Risk for Travelers
The principal mosquito vector, Ae. aegypti, is most frequently found in or near human habitations and prefers to feed on humans during the daytime. It has two peak periods of biting activity: in the morning for several hours after daybreak and in the late afternoon for several hours before dark. Nevertheless, the mosquito may feed at any time during the day, especially indoors, in shady areas, or when it is overcast. Mosquito breeding sites include artificial water containers such as discarded tires, uncovered water storage barrels, buckets, flower vases or pots, cans, and cisterns.
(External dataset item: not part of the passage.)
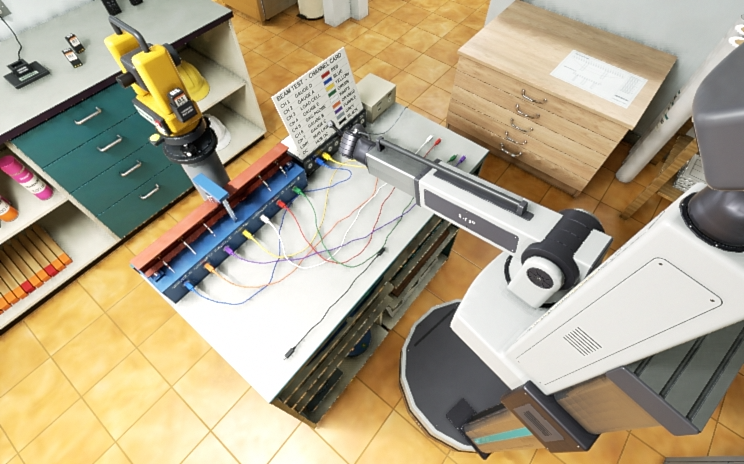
Cases of dengue fever and DHF are confirmed every year in travelers returning to the United States after visits to tropical and subtropical areas (8). Studies of military and relief workers placed the estimated risk for travelers returning from dengue-endemic areas near one illness per thousand travelers (9, 10). This estimate may overstate the danger for tourists who may have less contact with the vector when they stay only a few days in air-conditioned hotels with well-kept grounds, or when they participate in outdoor recreational activities where the vector mosquito may be absent (such as sunbathing or playing golf in the middle of the day). A recent study of tourists visiting Hawaii during a dengue outbreak in 2001 failed to identify serologic evidence of dengue infection among over 3,000 travelers; however, this study was limited by the fact that only persons sick enough to seek medical attention received dengue testing (11). As a result, milder dengue infections that did not require medical attention might have been missed. Moreover, travelers who stay in the homes of friends and relatives in locations with intense disease transmission may have a higher risk of illness. Therefore, travelers to endemic and epidemic areas should take precautions to avoid mosquito bites (see Chapter 2).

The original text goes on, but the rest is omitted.